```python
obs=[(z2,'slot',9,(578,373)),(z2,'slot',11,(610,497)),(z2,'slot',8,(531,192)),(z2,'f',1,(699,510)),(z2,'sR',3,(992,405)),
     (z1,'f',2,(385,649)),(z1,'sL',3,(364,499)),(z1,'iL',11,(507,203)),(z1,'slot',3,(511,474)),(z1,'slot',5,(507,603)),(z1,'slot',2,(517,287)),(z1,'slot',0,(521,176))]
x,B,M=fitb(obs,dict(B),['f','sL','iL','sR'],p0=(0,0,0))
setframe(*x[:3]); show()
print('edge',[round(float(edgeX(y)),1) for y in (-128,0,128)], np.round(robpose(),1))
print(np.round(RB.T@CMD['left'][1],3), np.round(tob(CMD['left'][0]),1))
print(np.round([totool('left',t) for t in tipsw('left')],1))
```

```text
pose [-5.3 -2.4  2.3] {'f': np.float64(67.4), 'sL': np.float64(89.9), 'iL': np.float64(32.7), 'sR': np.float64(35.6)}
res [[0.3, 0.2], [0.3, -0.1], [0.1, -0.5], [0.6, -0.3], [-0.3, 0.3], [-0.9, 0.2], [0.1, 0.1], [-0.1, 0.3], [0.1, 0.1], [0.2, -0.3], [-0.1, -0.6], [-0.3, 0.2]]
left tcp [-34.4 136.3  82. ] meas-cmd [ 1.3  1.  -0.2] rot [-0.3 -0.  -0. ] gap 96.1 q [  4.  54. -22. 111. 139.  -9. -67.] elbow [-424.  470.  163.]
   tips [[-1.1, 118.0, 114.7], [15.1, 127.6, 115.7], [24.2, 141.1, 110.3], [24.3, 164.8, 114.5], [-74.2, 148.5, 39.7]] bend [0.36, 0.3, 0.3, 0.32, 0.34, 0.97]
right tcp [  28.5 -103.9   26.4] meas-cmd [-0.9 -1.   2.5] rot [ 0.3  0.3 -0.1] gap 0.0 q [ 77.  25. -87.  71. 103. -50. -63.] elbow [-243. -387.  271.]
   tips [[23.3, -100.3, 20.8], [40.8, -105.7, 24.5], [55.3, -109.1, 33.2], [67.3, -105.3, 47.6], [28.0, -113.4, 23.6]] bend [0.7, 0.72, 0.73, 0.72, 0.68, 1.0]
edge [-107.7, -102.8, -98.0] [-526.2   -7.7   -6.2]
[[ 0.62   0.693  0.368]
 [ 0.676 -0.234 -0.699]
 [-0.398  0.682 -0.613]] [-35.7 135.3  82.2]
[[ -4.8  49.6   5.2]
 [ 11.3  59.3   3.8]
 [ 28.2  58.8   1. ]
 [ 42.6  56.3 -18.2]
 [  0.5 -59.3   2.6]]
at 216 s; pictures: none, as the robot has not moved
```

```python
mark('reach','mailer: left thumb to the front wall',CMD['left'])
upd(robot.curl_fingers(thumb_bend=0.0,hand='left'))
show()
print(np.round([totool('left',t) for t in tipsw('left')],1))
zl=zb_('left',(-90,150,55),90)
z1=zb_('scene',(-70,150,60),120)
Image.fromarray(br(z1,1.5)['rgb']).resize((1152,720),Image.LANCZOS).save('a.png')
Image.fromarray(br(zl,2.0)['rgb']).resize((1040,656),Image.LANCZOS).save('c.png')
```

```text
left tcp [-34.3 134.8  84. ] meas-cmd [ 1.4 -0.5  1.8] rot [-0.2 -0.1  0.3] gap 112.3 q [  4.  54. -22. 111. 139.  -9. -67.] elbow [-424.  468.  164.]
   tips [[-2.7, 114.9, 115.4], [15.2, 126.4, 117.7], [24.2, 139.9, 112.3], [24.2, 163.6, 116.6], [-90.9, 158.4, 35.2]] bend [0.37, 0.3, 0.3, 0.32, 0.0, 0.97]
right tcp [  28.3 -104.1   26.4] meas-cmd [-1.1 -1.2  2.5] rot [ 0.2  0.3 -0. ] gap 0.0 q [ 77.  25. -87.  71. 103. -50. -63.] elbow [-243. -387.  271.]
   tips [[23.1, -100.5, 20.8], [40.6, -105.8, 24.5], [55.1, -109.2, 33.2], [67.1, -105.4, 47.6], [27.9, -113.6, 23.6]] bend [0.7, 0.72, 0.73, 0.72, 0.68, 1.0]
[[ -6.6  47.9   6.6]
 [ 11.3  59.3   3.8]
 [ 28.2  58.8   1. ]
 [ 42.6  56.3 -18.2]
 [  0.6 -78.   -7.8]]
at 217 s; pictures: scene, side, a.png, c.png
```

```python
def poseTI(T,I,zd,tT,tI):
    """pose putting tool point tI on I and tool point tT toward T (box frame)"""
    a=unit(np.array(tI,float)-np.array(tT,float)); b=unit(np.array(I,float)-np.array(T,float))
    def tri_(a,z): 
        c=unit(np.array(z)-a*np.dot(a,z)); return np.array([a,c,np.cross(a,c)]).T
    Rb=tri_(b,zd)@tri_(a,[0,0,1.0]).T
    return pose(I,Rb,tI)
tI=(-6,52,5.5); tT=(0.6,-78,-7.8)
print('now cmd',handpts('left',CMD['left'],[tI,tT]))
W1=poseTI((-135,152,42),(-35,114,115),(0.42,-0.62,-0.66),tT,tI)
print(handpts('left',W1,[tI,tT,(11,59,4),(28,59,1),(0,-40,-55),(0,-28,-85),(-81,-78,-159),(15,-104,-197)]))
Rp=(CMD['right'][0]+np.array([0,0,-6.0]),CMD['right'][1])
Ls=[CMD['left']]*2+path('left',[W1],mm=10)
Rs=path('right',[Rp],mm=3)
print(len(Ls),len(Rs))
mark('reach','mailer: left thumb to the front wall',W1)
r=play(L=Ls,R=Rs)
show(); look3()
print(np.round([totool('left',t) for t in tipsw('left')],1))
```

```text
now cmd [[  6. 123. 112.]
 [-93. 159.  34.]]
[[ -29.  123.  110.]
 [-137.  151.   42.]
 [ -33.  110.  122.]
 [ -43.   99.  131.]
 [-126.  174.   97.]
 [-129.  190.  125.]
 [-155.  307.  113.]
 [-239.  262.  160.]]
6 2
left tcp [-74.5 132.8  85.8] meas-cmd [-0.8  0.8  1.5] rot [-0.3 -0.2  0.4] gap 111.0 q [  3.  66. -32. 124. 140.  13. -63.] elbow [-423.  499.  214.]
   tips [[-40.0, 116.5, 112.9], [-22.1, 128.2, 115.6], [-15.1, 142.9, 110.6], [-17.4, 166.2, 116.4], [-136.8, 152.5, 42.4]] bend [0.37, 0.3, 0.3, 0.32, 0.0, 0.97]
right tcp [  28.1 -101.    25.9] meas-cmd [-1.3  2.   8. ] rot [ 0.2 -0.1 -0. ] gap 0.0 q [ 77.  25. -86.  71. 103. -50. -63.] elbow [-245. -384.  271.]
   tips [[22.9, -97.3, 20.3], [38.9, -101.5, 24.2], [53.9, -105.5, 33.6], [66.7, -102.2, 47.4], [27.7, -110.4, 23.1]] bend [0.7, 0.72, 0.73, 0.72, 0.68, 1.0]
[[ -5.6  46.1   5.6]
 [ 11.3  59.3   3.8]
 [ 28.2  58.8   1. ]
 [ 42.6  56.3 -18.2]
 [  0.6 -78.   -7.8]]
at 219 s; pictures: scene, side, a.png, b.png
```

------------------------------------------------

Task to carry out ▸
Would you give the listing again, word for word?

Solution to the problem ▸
```python
obs=[(z2,'slot',9,(578,373)),(z2,'slot',11,(610,497)),(z2,'slot',8,(531,192)),(z2,'f',1,(699,510)),(z2,'sR',3,(992,405)),
     (z1,'f',2,(385,649)),(z1,'sL',3,(364,499)),(z1,'iL',11,(507,203)),(z1,'slot',3,(511,474)),(z1,'slot',5,(507,603)),(z1,'slot',2,(517,287)),(z1,'slot',0,(521,176))]
x,B,M=fitb(obs,dict(B),['f','sL','iL','sR'],p0=(0,0,0))
setframe(*x[:3]); show()
print('edge',[round(float(edgeX(y)),1) for y in (-128,0,128)], np.round(robpose(),1))
print(np.round(RB.T@CMD['left'][1],3), np.round(tob(CMD['left'][0]),1))
print(np.round([totool('left',t) for t in tipsw('left')],1))
```

```text
pose [-5.3 -2.4  2.3] {'f': np.float64(67.4), 'sL': np.float64(89.9), 'iL': np.float64(32.7), 'sR': np.float64(35.6)}
res [[0.3, 0.2], [0.3, -0.1], [0.1, -0.5], [0.6, -0.3], [-0.3, 0.3], [-0.9, 0.2], [0.1, 0.1], [-0.1, 0.3], [0.1, 0.1], [0.2, -0.3], [-0.1, -0.6], [-0.3, 0.2]]
left tcp [-34.4 136.3  82. ] meas-cmd [ 1.3  1.  -0.2] rot [-0.3 -0.  -0. ] gap 96.1 q [  4.  54. -22. 111. 139.  -9. -67.] elbow [-424.  470.  163.]
   tips [[-1.1, 118.0, 114.7], [15.1, 127.6, 115.7], [24.2, 141.1, 110.3], [24.3, 164.8, 114.5], [-74.2, 148.5, 39.7]] bend [0.36, 0.3, 0.3, 0.32, 0.34, 0.97]
right tcp [  28.5 -103.9   26.4] meas-cmd [-0.9 -1.   2.5] rot [ 0.3  0.3 -0.1] gap 0.0 q [ 77.  25. -87.  71. 103. -50. -63.] elbow [-243. -387.  271.]
   tips [[23.3, -100.3, 20.8], [40.8, -105.7, 24.5], [55.3, -109.1, 33.2], [67.3, -105.3, 47.6], [28.0, -113.4, 23.6]] bend [0.7, 0.72, 0.73, 0.72, 0.68, 1.0]
edge [-107.7, -102.8, -98.0] [-526.2   -7.7   -6.2]
[[ 0.62   0.693  0.368]
 [ 0.676 -0.234 -0.699]
 [-0.398  0.682 -0.613]] [-35.7 135.3  82.2]
[[ -4.8  49.6   5.2]
 [ 11.3  59.3   3.8]
 [ 28.2  58.8   1. ]
 [ 42.6  56.3 -18.2]
 [  0.5 -59.3   2.6]]
at 216 s; pictures: none, as the robot has not moved
```

```python
mark('reach','mailer: left thumb to the front wall',CMD['left'])
upd(robot.curl_fingers(thumb_bend=0.0,hand='left'))
show()
print(np.round([totool('left',t) for t in tipsw('left')],1))
zl=zb_('left',(-90,150,55),90)
z1=zb_('scene',(-70,150,60),120)
Image.fromarray(br(z1,1.5)['rgb']).resize((1152,720),Image.LANCZOS).save('a.png')
Image.fromarray(br(zl,2.0)['rgb']).resize((1040,656),Image.LANCZOS).save('c.png')
```

```text
left tcp [-34.3 134.8  84. ] meas-cmd [ 1.4 -0.5  1.8] rot [-0.2 -0.1  0.3] gap 112.3 q [  4.  54. -22. 111. 139.  -9. -67.] elbow [-424.  468.  164.]
   tips [[-2.7, 114.9, 115.4], [15.2, 126.4, 117.7], [24.2, 139.9, 112.3], [24.2, 163.6, 116.6], [-90.9, 158.4, 35.2]] bend [0.37, 0.3, 0.3, 0.32, 0.0, 0.97]
right tcp [  28.3 -104.1   26.4] meas-cmd [-1.1 -1.2  2.5] rot [ 0.2  0.3 -0. ] gap 0.0 q [ 77.  25. -87.  71. 103. -50. -63.] elbow [-243. -387.  271.]
   tips [[23.1, -100.5, 20.8], [40.6, -105.8, 24.5], [55.1, -109.2, 33.2], [67.1, -105.4, 47.6], [27.9, -113.6, 23.6]] bend [0.7, 0.72, 0.73, 0.72, 0.68, 1.0]
[[ -6.6  47.9   6.6]
 [ 11.3  59.3   3.8]
 [ 28.2  58.8   1. ]
 [ 42.6  56.3 -18.2]
 [  0.6 -78.   -7.8]]
at 217 s; pictures: scene, side, a.png, c.png
```

```python
def poseTI(T,I,zd,tT,tI):
    """pose putting tool point tI on I and tool point tT toward T (box frame)"""
    a=unit(np.array(tI,float)-np.array(tT,float)); b=unit(np.array(I,float)-np.array(T,float))
    def tri_(a,z): 
        c=unit(np.array(z)-a*np.dot(a,z)); return np.array([a,c,np.cross(a,c)]).T
    Rb=tri_(b,zd)@tri_(a,[0,0,1.0]).T
    return pose(I,Rb,tI)
tI=(-6,52,5.5); tT=(0.6,-78,-7.8)
print('now cmd',handpts('left',CMD['left'],[tI,tT]))
W1=poseTI((-135,152,42),(-35,114,115),(0.42,-0.62,-0.66),tT,tI)
print(handpts('left',W1,[tI,tT,(11,59,4),(28,59,1),(0,-40,-55),(0,-28,-85),(-81,-78,-159),(15,-104,-197)]))
Rp=(CMD['right'][0]+np.array([0,0,-6.0]),CMD['right'][1])
Ls=[CMD['left']]*2+path('left',[W1],mm=10)
Rs=path('right',[Rp],mm=3)
print(len(Ls),len(Rs))
mark('reach','mailer: left thumb to the front wall',W1)
r=play(L=Ls,R=Rs)
show(); look3()
print(np.round([totool('left',t) for t in tipsw('left')],1))
```

```text
now cmd [[  6. 123. 112.]
 [-93. 159.  34.]]
[[ -29.  123.  110.]
 [-137.  151.   42.]
 [ -33.  110.  122.]
 [ -43.   99.  131.]
 [-126.  174.   97.]
 [-129.  190.  125.]
 [-155.  307.  113.]
 [-239.  262.  160.]]
6 2
left tcp [-74.5 132.8  85.8] meas-cmd [-0.8  0.8  1.5] rot [-0.3 -0.2  0.4] gap 111.0 q [  3.  66. -32. 124. 140.  13. -63.] elbow [-423.  499.  214.]
   tips [[-40.0, 116.5, 112.9], [-22.1, 128.2, 115.6], [-15.1, 142.9, 110.6], [-17.4, 166.2, 116.4], [-136.8, 152.5, 42.4]] bend [0.37, 0.3, 0.3, 0.32, 0.0, 0.97]
right tcp [  28.1 -101.    25.9] meas-cmd [-1.3  2.   8. ] rot [ 0.2 -0.1 -0. ] gap 0.0 q [ 77.  25. -86.  71. 103. -50. -63.] elbow [-245. -384.  271.]
   tips [[22.9, -97.3, 20.3], [38.9, -101.5, 24.2], [53.9, -105.5, 33.6], [66.7, -102.2, 47.4], [27.7, -110.4, 23.1]] bend [0.7, 0.72, 0.73, 0.72, 0.68, 1.0]
[[ -5.6  46.1   5.6]
 [ 11.3  59.3   3.8]
 [ 28.2  58.8   1. ]
 [ 42.6  56.3 -18.2]
 [  0.6 -78.   -7.8]]
at 219 s; pictures: scene, side, a.png, b.png
```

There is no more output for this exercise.